The one additional habit I would add, is STAND BACK and OBSERVE.
This has been expressed in a number of ways by different people. One analogy I like is that of observing the dance-floor from the gallery. Every now and then it makes sense to stop dancing, and observe the dancers from the gallery. Watch their movement, the patterns they make, spot the crowded parts of the floor and watch for the different ways people are dancing. What can you learn? Then, when you rejoin the dance, you will do so with new knowledge, with a fresh perspective, and with strategies to put in to practice.
Another useful way to think about it is to consider the job of a General in the midst of a battle, with his men engaged in hand-to-hand combat.
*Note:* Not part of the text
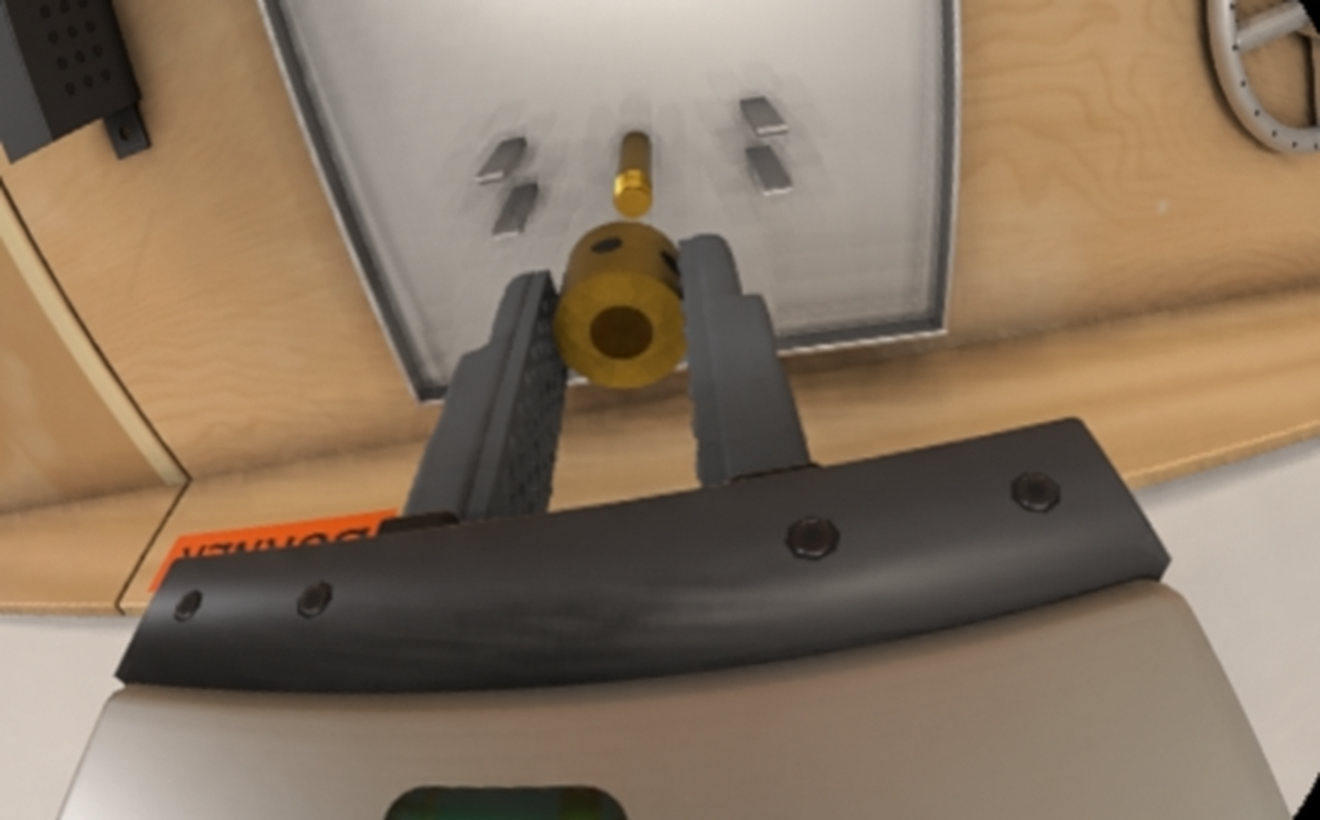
While a ‘heroic’ General may feel they should lead by example and be engaged in the thick of the battle with his men, a more strategic Leader will remove himself further up the hill to observe what is going on across the wider terrain. In doing so, he may notice that he has too many men engaged on the left flank, he may spot a break-away arm of the enemy seeking to circle his troops on the right flank, he may also determine that the opposition are looking depleted in number through the middle. Having stood back and observed, he is now better equipped to put a new strategy into place.
So, the next time you find yourself in the middle of the battle, or on the very crowded dance-floor of office politics, consider standing back and just observing. You don’t even have to do this physically. You can remain in the room, or even at the table, but adopt a different sense of being. Rise above the scene and look down and observe. You will return to the fray better equipped.
Coaching can help you develop the skills to do this effectively. If you want to discuss how you can become a more effective leader, a leader prepared for the complexity and challenges of our rapidly changing world, get in touch through the Contact Us page.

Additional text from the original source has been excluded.